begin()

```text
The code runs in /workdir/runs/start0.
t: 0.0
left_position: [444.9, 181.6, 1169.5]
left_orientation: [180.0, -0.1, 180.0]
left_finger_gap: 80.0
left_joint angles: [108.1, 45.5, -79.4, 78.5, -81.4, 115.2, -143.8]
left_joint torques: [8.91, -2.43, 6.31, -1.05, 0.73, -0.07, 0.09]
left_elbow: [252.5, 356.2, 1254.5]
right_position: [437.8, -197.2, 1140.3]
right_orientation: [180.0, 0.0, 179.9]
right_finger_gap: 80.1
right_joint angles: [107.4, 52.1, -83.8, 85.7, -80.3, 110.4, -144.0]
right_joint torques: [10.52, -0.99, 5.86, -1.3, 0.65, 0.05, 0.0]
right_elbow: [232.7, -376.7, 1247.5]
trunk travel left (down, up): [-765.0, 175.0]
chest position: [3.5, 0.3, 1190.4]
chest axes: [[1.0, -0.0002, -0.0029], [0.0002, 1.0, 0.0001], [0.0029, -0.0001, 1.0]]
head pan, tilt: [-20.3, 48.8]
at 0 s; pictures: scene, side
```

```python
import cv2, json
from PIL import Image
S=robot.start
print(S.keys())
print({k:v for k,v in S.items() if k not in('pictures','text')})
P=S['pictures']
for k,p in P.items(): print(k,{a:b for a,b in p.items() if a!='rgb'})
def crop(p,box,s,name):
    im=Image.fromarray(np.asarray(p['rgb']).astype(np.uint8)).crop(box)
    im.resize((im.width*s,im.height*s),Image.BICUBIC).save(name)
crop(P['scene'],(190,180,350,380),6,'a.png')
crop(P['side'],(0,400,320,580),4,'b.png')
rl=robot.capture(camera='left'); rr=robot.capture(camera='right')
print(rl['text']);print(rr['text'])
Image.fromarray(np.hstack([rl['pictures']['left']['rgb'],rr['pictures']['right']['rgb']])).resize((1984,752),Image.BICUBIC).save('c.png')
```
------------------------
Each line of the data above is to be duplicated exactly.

begin()

```text
The code runs in /workdir/runs/start0.
t: 0.0
left_position: [444.9, 181.6, 1169.5]
left_orientation: [180.0, -0.1, 180.0]
left_finger_gap: 80.0
left_joint angles: [108.1, 45.5, -79.4, 78.5, -81.4, 115.2, -143.8]
left_joint torques: [8.91, -2.43, 6.31, -1.05, 0.73, -0.07, 0.09]
left_elbow: [252.5, 356.2, 1254.5]
right_position: [437.8, -197.2, 1140.3]
right_orientation: [180.0, 0.0, 179.9]
right_finger_gap: 80.1
right_joint angles: [107.4, 52.1, -83.8, 85.7, -80.3, 110.4, -144.0]
right_joint torques: [10.52, -0.99, 5.86, -1.3, 0.65, 0.05, 0.0]
right_elbow: [232.7, -376.7, 1247.5]
trunk travel left (down, up): [-765.0, 175.0]
chest position: [3.5, 0.3, 1190.4]
chest axes: [[1.0, -0.0002, -0.0029], [0.0002, 1.0, 0.0001], [0.0029, -0.0001, 1.0]]
head pan, tilt: [-20.3, 48.8]
at 0 s; pictures: scene, side
```

```python
import cv2, json
from PIL import Image
S=robot.start
print(S.keys())
print({k:v for k,v in S.items() if k not in('pictures','text')})
P=S['pictures']
for k,p in P.items(): print(k,{a:b for a,b in p.items() if a!='rgb'})
def crop(p,box,s,name):
    im=Image.fromarray(np.asarray(p['rgb']).astype(np.uint8)).crop(box)
    im.resize((im.width*s,im.height*s),Image.BICUBIC).save(name)
crop(P['scene'],(190,180,350,380),6,'a.png')
crop(P['side'],(0,400,320,580),4,'b.png')
rl=robot.capture(camera='left'); rr=robot.capture(camera='right')
print(rl['text']);print(rr['text'])
Image.fromarray(np.hstack([rl['pictures']['left']['rgb'],rr['pictures']['right']['rgb']])).resize((1984,752),Image.BICUBIC).save('c.png')
```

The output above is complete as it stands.